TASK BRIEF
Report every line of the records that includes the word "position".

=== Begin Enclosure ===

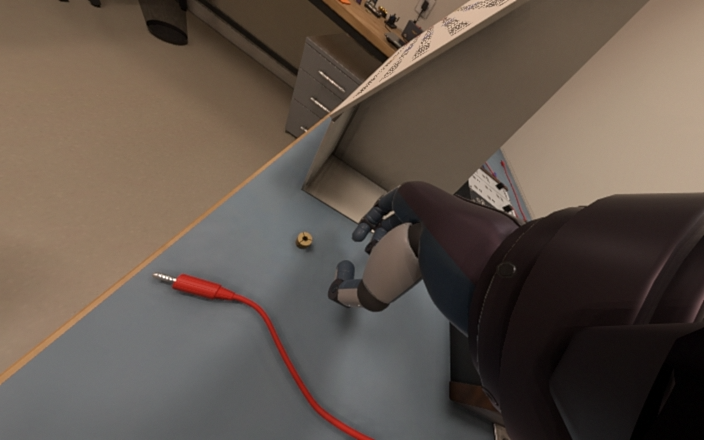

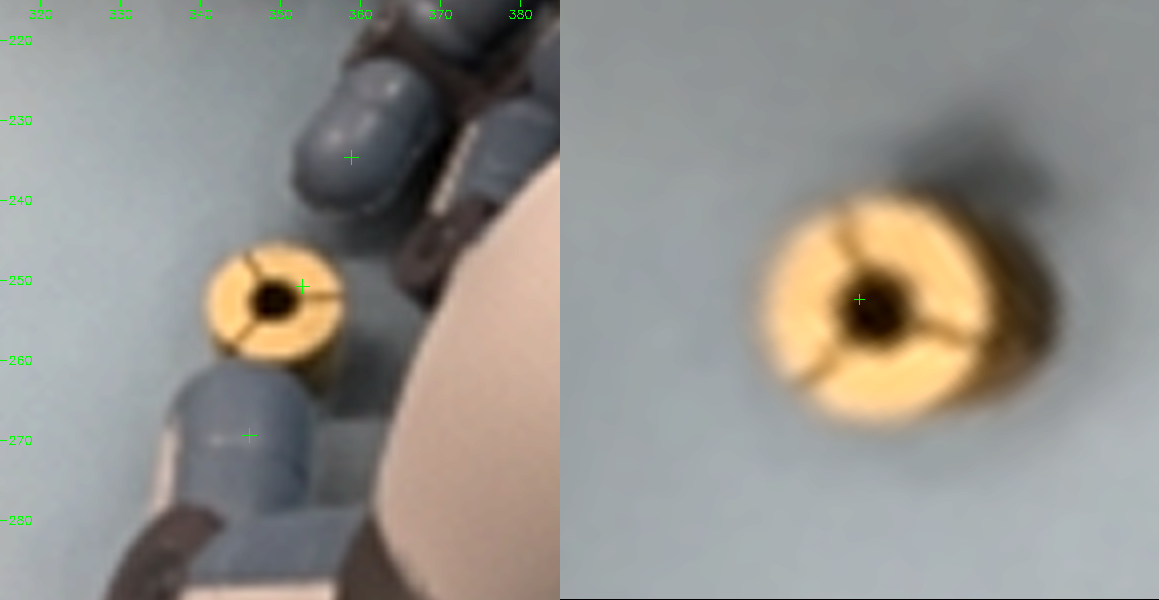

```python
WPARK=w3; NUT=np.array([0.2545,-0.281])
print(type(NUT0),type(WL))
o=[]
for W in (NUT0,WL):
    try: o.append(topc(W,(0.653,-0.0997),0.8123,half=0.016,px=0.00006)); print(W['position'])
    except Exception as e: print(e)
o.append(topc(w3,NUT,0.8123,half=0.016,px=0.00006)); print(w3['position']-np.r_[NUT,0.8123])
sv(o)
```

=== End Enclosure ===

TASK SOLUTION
    try: o.append(topc(W,(0.653,-0.0997),0.8123,half=0.016,px=0.00006)); print(W['position'])
o.append(topc(w3,NUT,0.8123,half=0.016,px=0.00006)); print(w3['position']-np.r_[NUT,0.8123])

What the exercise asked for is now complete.